Abstract:
Prosthetic manufacturing is one of the most challenging and versatile industry in the world. It requires manufacturing highly customized parts tailored for different people. Additive manufacturing technologies provide a highly versatile manufacturing process to manufacture components that can be tailor made to any individual’s needs.
The main problem with traditional manufacturing processes is the excessive cost of tooling. Since each implant is different it requires manufacturing tooling for that specific implant which results in extra costs which are then passed on to the customer.
In this study, the author investigates a general workflow that can be used in all types of customized parts using SLA additive manufacturing process. The workflow was tested by making a prosthetic implant. For this purpose, a CAD model was selected which was suitable to measure the dimensional accuracy and surface roughness of the 3D printed part against CAD model.

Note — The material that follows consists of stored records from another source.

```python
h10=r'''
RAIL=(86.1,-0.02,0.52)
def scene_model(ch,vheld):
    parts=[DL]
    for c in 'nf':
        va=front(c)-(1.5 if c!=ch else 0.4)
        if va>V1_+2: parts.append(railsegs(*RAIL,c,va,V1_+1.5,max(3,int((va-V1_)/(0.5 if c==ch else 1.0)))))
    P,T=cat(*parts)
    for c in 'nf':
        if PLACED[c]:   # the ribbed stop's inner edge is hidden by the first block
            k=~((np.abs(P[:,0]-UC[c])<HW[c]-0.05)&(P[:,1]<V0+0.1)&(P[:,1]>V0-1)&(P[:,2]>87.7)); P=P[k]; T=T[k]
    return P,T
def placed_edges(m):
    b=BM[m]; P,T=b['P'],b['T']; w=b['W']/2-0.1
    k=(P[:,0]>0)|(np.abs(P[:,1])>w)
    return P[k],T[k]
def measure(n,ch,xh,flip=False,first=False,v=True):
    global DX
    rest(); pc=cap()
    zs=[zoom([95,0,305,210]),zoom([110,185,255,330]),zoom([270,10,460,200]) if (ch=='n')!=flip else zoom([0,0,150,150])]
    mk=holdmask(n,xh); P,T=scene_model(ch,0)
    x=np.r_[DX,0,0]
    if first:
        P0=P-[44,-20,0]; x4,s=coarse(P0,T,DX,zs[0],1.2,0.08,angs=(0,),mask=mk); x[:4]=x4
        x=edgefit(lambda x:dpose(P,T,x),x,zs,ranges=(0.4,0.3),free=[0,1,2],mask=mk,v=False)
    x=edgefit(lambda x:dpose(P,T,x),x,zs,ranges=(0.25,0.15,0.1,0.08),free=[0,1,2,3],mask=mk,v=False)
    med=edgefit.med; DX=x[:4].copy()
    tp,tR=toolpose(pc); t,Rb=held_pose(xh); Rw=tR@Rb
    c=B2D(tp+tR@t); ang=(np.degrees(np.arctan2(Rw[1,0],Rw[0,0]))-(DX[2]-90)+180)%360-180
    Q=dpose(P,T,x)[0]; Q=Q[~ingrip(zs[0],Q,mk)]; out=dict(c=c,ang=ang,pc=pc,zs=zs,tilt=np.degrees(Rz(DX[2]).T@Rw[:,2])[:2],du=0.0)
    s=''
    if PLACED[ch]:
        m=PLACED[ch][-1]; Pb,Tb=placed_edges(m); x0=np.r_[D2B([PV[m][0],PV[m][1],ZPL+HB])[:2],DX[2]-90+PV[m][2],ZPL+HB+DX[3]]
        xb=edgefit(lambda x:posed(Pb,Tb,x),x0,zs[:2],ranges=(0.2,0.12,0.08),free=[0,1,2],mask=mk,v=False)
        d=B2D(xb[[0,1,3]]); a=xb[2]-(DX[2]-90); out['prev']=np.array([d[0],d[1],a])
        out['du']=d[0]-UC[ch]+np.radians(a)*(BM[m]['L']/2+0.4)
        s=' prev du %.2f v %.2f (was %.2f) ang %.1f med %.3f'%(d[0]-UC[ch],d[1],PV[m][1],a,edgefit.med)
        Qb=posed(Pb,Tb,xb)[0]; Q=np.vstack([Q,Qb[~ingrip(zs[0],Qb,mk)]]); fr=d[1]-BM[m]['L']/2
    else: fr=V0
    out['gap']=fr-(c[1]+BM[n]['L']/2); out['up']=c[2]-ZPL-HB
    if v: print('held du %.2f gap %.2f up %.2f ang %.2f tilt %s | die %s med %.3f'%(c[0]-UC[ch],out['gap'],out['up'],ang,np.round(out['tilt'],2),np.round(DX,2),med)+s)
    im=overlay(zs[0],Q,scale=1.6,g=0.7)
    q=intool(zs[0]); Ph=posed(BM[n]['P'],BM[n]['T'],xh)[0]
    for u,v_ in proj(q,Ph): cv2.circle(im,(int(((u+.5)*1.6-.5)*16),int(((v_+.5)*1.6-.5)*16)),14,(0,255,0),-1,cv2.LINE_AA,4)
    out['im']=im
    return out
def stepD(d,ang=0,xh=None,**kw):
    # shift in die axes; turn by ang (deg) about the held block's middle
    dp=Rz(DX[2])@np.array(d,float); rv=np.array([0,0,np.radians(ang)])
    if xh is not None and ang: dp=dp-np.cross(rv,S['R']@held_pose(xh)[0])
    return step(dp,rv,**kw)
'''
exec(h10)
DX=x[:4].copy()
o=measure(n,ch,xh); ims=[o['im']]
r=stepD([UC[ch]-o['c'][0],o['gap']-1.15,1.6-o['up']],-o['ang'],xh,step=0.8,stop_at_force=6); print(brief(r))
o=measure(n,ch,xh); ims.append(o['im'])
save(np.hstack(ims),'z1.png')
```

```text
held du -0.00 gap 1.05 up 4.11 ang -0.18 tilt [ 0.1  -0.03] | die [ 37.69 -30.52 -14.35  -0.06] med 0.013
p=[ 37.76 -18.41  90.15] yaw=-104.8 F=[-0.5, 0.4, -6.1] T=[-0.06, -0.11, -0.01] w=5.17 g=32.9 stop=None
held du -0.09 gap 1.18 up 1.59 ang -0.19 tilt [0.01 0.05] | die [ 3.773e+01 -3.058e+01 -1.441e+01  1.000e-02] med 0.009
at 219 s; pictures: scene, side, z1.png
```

It was concluded that the relationship between layer height and accuracy and surface roughness is very linear. The lower the layer height, lower is dimensional deviation and surface roughness. The relationship between build orientation and dimensional accuracy and surface roughness is that, at 0° build orientation results in highest dimensional deviation and lowest surface roughness while the 45° build orientation results in least dimensional deviation and highest surface roughness. A simple cost analysis was also conducted. The cost of the 3D printed implant was found to be around PKR 225~300/- which is 85% less than the cost of traditional dental implant.